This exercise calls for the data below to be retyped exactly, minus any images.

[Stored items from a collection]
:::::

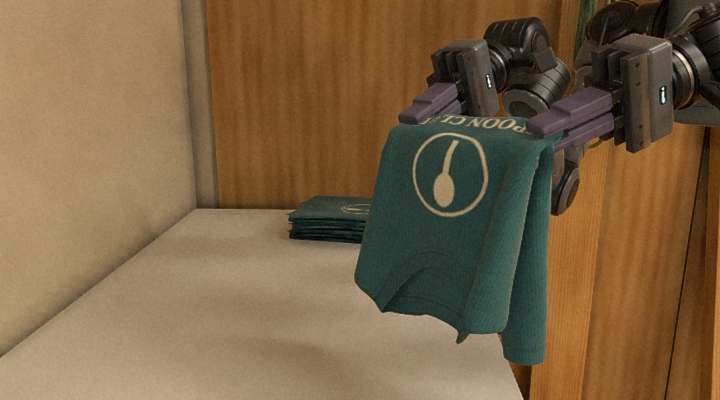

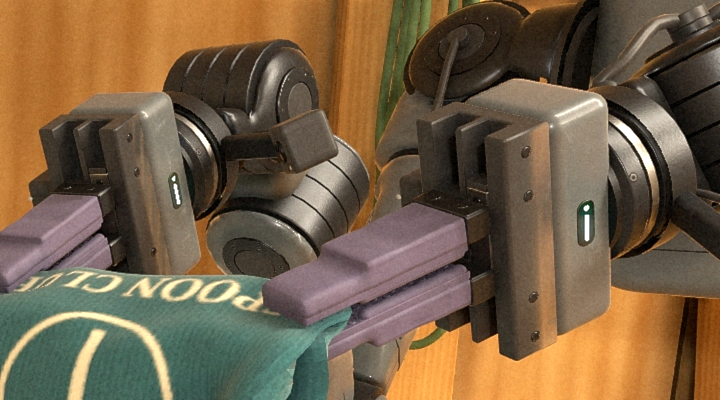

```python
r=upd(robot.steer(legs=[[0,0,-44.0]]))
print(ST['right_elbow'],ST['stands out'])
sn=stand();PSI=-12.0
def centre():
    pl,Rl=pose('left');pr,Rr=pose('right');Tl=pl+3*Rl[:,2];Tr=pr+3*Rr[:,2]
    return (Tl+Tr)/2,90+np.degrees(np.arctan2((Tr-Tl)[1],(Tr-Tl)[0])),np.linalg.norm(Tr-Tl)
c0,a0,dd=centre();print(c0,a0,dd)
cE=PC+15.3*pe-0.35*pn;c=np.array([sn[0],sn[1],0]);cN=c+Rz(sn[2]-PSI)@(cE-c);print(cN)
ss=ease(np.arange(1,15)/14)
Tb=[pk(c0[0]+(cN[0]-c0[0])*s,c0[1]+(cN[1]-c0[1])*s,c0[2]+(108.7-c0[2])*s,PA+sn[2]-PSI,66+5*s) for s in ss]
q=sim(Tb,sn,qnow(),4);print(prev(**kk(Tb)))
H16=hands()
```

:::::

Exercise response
```python
r=upd(robot.steer(legs=[[0,0,-44.0]]))
print(ST['right_elbow'],ST['stands out'])
sn=stand();PSI=-12.0
def centre():
    pl,Rl=pose('left');pr,Rr=pose('right');Tl=pl+3*Rl[:,2];Tr=pr+3*Rr[:,2]
    return (Tl+Tr)/2,90+np.degrees(np.arctan2((Tr-Tl)[1],(Tr-Tl)[0])),np.linalg.norm(Tr-Tl)
c0,a0,dd=centre();print(c0,a0,dd)
cE=PC+15.3*pe-0.35*pn;c=np.array([sn[0],sn[1],0]);cN=c+Rz(sn[2]-PSI)@(cE-c);print(cN)
ss=ease(np.arange(1,15)/14)
Tb=[pk(c0[0]+(cN[0]-c0[0])*s,c0[1]+(cN[1]-c0[1])*s,c0[2]+(108.7-c0[2])*s,PA+sn[2]-PSI,66+5*s) for s in ss]
q=sim(Tb,sn,qnow(),4);print(prev(**kk(Tb)))
H16=hands()
```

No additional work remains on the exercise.